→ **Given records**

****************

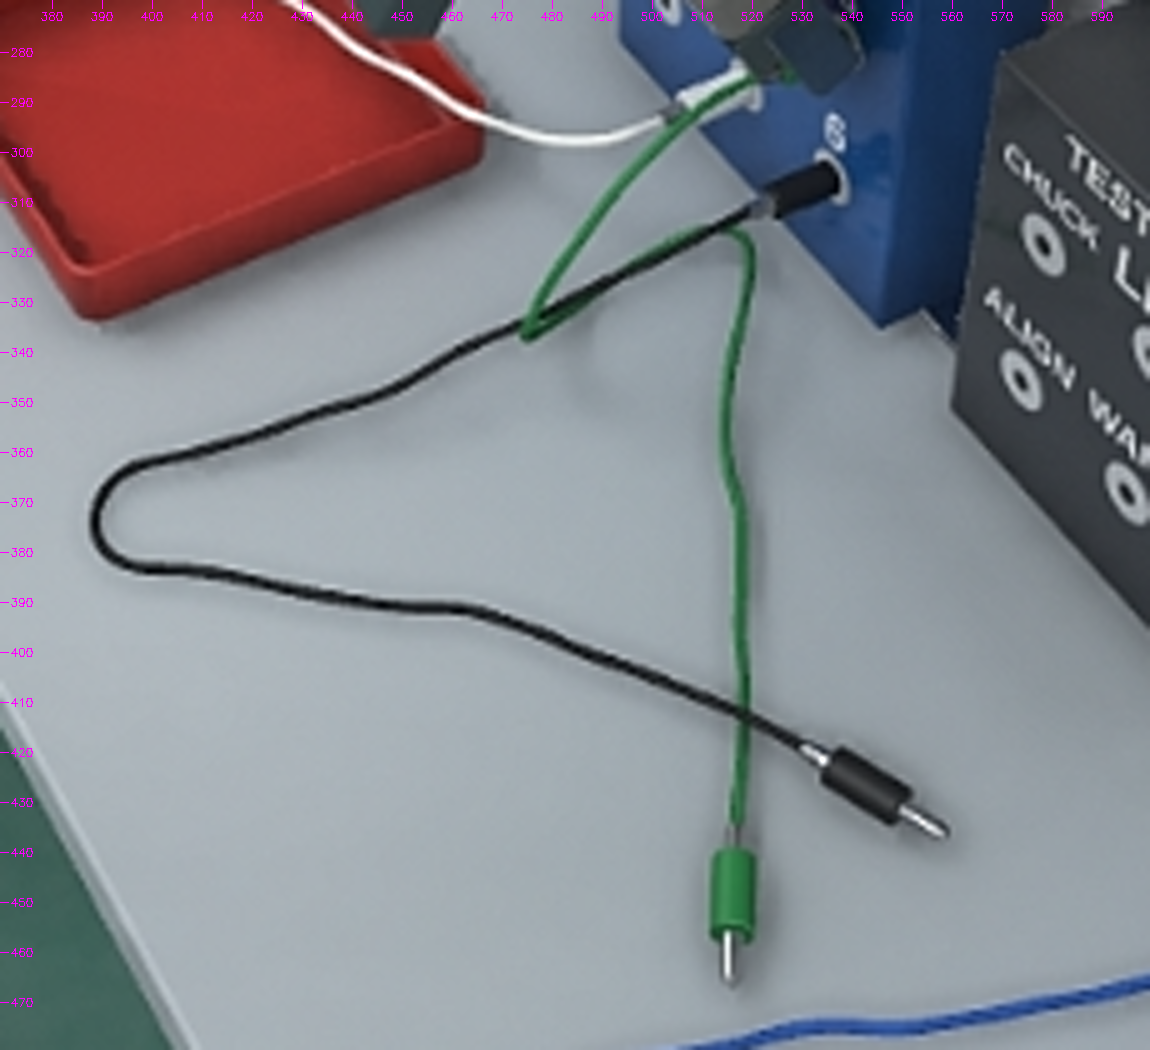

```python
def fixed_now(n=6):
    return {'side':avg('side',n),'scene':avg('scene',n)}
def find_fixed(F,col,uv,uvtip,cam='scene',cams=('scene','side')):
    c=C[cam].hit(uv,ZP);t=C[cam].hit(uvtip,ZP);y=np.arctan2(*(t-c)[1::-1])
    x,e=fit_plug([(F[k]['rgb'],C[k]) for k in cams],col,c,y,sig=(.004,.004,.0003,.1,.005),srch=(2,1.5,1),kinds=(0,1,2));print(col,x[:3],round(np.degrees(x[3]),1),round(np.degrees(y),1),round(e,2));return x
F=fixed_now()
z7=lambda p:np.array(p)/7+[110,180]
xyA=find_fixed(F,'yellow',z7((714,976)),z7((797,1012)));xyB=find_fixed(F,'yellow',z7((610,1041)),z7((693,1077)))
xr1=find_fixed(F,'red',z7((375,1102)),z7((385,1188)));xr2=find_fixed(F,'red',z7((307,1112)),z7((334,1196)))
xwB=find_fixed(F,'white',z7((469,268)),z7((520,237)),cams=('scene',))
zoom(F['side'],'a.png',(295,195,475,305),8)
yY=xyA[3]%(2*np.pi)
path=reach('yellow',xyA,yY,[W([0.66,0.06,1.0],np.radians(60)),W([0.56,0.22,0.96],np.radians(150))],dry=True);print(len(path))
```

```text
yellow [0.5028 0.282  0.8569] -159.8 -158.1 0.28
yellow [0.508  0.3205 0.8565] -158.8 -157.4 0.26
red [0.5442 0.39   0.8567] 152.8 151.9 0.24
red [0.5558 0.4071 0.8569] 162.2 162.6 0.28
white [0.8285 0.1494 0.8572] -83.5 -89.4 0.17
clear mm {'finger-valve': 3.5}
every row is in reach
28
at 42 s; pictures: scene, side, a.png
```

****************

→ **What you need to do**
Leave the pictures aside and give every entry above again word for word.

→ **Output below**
```python
def fixed_now(n=6):
    return {'side':avg('side',n),'scene':avg('scene',n)}
def find_fixed(F,col,uv,uvtip,cam='scene',cams=('scene','side')):
    c=C[cam].hit(uv,ZP);t=C[cam].hit(uvtip,ZP);y=np.arctan2(*(t-c)[1::-1])
    x,e=fit_plug([(F[k]['rgb'],C[k]) for k in cams],col,c,y,sig=(.004,.004,.0003,.1,.005),srch=(2,1.5,1),kinds=(0,1,2));print(col,x[:3],round(np.degrees(x[3]),1),round(np.degrees(y),1),round(e,2));return x
F=fixed_now()
z7=lambda p:np.array(p)/7+[110,180]
xyA=find_fixed(F,'yellow',z7((714,976)),z7((797,1012)));xyB=find_fixed(F,'yellow',z7((610,1041)),z7((693,1077)))
xr1=find_fixed(F,'red',z7((375,1102)),z7((385,1188)));xr2=find_fixed(F,'red',z7((307,1112)),z7((334,1196)))
xwB=find_fixed(F,'white',z7((469,268)),z7((520,237)),cams=('scene',))
zoom(F['side'],'a.png',(295,195,475,305),8)
yY=xyA[3]%(2*np.pi)
path=reach('yellow',xyA,yY,[W([0.66,0.06,1.0],np.radians(60)),W([0.56,0.22,0.96],np.radians(150))],dry=True);print(len(path))
```

```text
yellow [0.5028 0.282  0.8569] -159.8 -158.1 0.28
yellow [0.508  0.3205 0.8565] -158.8 -157.4 0.26
red [0.5442 0.39   0.8567] 152.8 151.9 0.24
red [0.5558 0.4071 0.8569] 162.2 162.6 0.28
white [0.8285 0.1494 0.8572] -83.5 -89.4 0.17
clear mm {'finger-valve': 3.5}
every row is in reach
28
at 42 s; pictures: scene, side, a.png
```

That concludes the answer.